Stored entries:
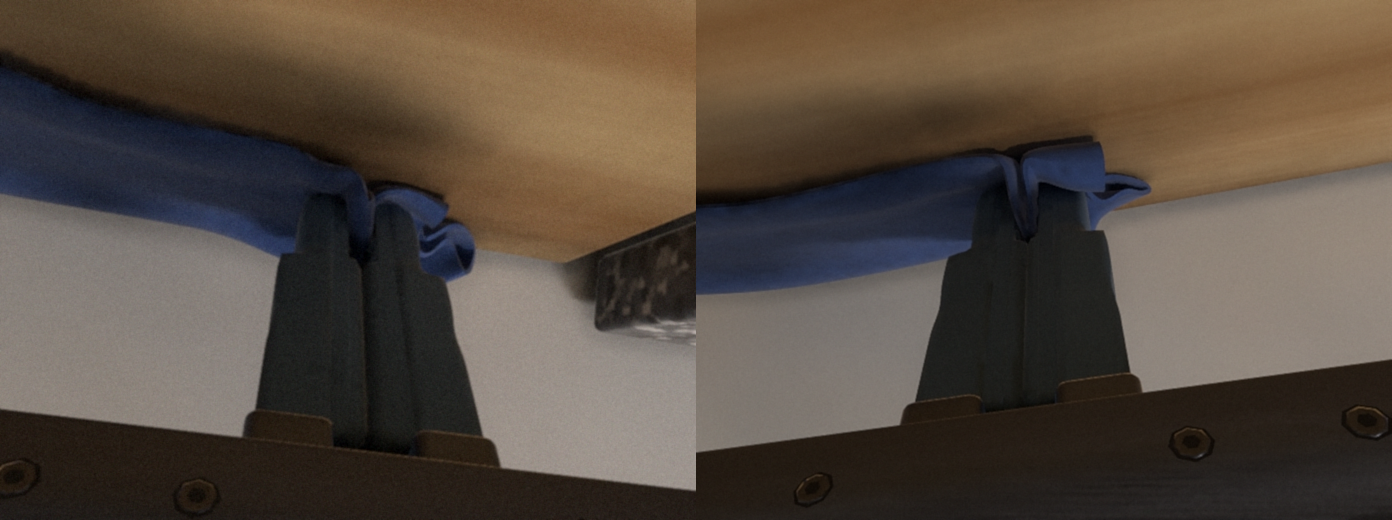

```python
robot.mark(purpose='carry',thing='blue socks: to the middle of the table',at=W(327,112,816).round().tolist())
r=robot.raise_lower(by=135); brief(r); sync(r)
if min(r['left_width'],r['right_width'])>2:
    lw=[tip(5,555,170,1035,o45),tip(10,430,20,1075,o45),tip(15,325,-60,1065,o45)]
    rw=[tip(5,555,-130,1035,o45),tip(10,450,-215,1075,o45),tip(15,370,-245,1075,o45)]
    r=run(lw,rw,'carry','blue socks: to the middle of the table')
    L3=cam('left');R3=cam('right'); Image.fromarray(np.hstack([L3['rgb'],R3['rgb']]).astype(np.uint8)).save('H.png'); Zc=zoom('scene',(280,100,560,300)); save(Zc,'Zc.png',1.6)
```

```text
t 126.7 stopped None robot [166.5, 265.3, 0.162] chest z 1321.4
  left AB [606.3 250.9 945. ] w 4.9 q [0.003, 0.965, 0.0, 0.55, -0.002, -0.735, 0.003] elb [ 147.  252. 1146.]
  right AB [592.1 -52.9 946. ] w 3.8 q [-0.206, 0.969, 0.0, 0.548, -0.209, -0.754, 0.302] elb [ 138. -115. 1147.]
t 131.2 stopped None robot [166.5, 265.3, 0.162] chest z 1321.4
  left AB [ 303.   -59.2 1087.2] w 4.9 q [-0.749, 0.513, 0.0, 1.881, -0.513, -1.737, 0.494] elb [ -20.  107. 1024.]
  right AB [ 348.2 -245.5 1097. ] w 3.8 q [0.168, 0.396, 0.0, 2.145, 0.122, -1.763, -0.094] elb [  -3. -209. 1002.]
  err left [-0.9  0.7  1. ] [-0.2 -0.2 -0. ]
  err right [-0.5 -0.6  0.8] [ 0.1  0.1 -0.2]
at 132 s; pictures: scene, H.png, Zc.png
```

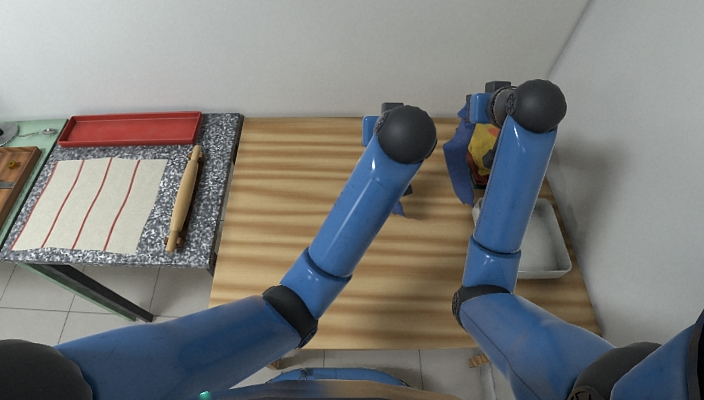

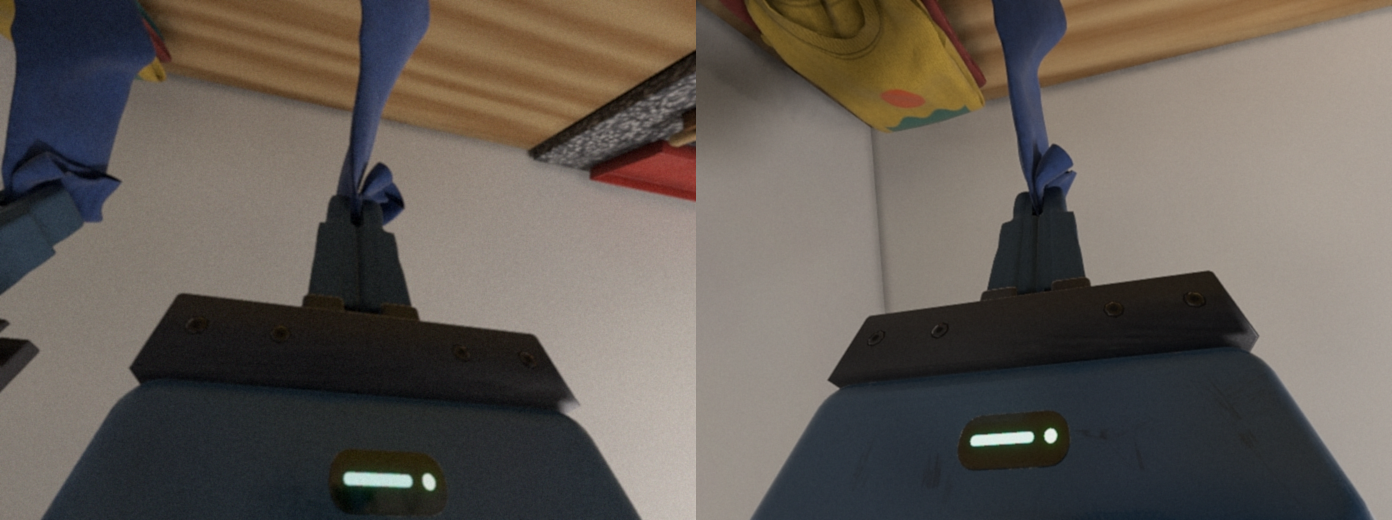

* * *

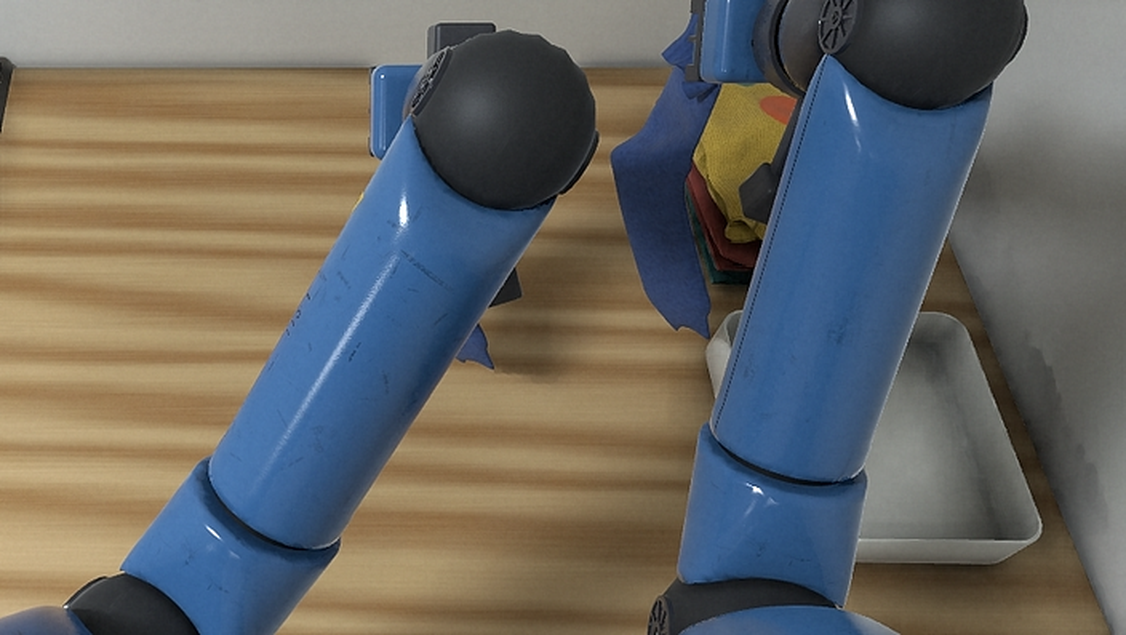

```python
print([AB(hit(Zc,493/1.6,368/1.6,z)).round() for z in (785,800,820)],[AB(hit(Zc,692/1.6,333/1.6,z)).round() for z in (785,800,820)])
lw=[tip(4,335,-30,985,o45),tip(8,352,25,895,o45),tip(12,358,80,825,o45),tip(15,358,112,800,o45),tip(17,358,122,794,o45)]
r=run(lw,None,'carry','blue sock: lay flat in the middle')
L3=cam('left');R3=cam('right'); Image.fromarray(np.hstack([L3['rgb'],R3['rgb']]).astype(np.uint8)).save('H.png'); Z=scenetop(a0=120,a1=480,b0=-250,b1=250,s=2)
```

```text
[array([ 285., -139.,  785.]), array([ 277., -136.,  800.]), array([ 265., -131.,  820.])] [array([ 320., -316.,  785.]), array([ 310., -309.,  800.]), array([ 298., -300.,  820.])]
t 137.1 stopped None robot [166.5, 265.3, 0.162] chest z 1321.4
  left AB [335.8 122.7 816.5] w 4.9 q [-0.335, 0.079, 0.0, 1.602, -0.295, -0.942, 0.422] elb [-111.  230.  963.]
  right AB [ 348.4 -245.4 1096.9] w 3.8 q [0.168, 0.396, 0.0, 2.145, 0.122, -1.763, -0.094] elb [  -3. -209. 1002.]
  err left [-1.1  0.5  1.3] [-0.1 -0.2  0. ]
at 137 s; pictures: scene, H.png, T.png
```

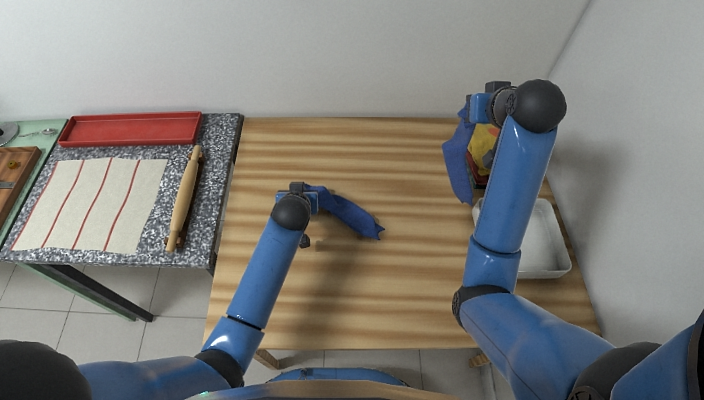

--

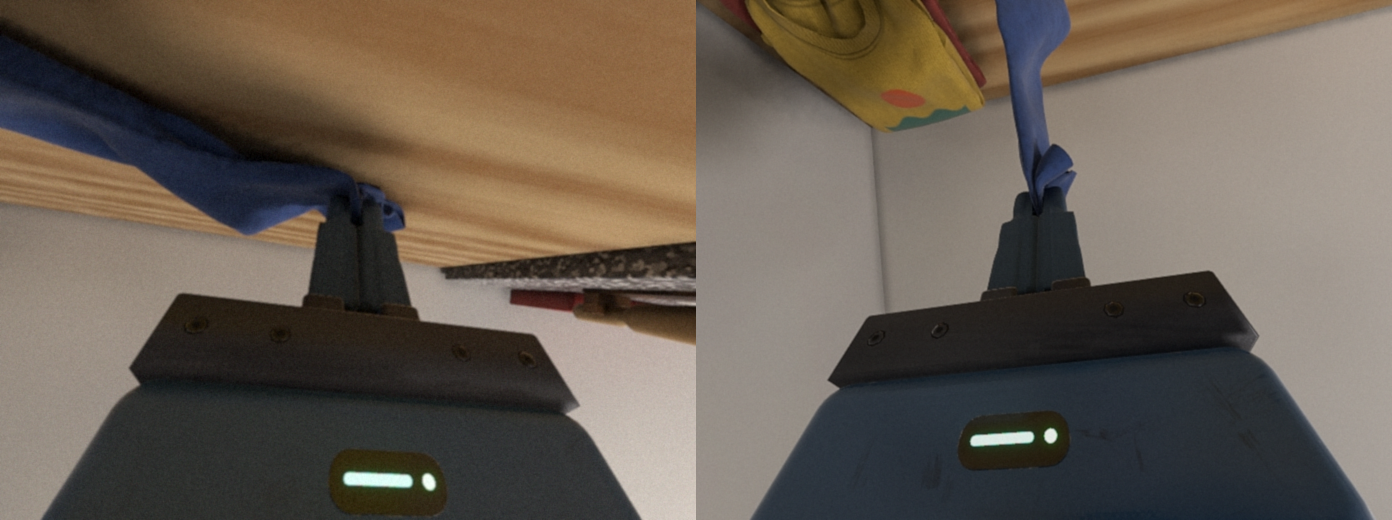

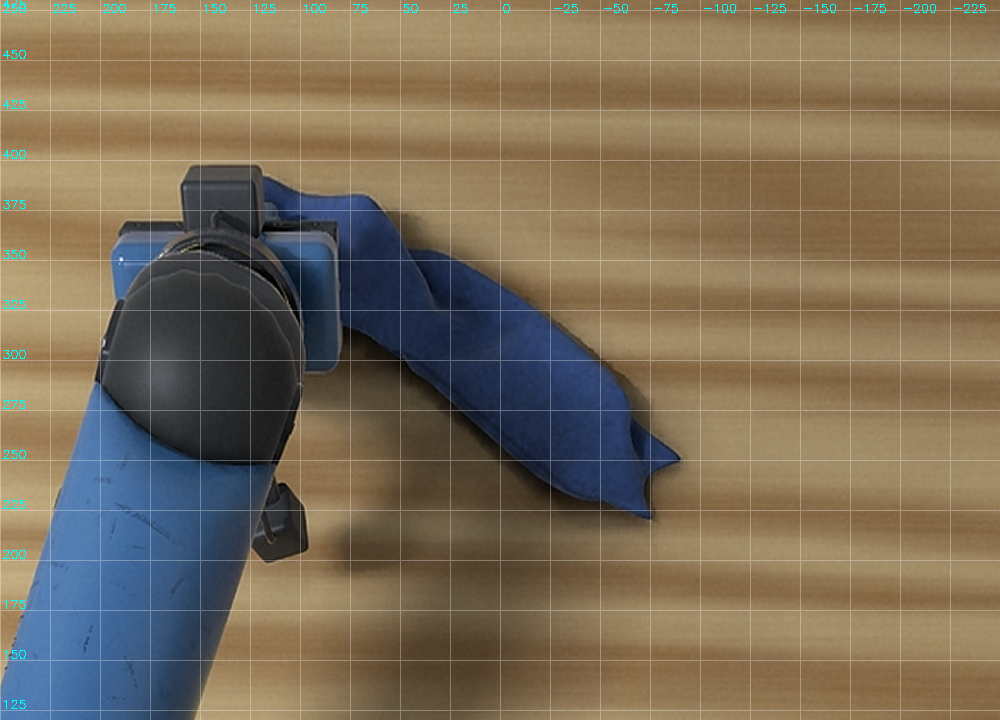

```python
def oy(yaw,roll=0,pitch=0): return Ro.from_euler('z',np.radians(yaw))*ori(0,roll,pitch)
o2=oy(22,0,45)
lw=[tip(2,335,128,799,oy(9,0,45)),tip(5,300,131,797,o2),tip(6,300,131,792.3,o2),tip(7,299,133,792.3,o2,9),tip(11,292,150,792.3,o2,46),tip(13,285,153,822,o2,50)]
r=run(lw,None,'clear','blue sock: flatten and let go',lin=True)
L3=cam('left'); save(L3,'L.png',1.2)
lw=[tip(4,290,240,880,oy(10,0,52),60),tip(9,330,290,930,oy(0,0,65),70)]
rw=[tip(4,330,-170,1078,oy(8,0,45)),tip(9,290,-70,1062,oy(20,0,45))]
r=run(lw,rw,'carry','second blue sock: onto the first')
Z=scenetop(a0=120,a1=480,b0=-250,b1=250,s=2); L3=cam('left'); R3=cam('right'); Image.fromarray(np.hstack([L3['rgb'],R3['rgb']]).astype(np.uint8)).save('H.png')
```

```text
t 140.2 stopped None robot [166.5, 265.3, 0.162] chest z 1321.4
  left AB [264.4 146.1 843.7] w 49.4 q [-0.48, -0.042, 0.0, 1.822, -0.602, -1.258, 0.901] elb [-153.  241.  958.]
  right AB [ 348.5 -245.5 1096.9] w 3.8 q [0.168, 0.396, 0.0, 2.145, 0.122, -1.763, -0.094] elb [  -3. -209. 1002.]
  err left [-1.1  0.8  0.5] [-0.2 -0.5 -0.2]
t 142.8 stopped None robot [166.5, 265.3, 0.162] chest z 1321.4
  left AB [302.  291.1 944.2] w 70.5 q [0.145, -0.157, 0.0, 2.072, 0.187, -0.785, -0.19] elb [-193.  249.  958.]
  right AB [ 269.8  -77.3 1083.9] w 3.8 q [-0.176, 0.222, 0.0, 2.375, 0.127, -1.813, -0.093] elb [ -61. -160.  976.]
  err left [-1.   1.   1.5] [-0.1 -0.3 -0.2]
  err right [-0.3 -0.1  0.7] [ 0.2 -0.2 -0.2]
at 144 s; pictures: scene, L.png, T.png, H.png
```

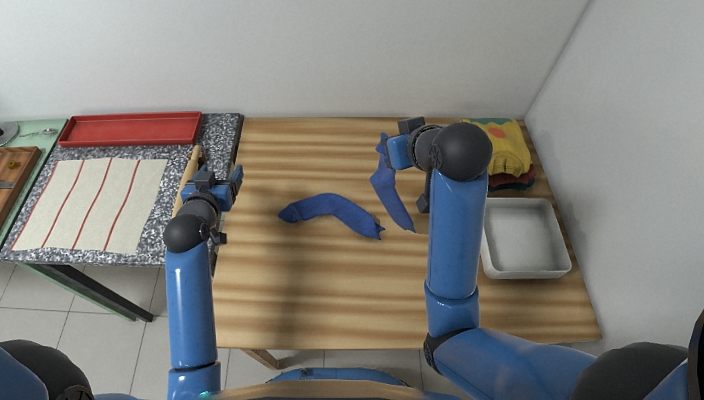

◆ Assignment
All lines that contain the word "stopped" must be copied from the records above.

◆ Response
t 126.7 stopped None robot [166.5, 265.3, 0.162] chest z 1321.4
t 131.2 stopped None robot [166.5, 265.3, 0.162] chest z 1321.4
t 137.1 stopped None robot [166.5, 265.3, 0.162] chest z 1321.4
t 140.2 stopped None robot [166.5, 265.3, 0.162] chest z 1321.4
t 142.8 stopped None robot [166.5, 265.3, 0.162] chest z 1321.4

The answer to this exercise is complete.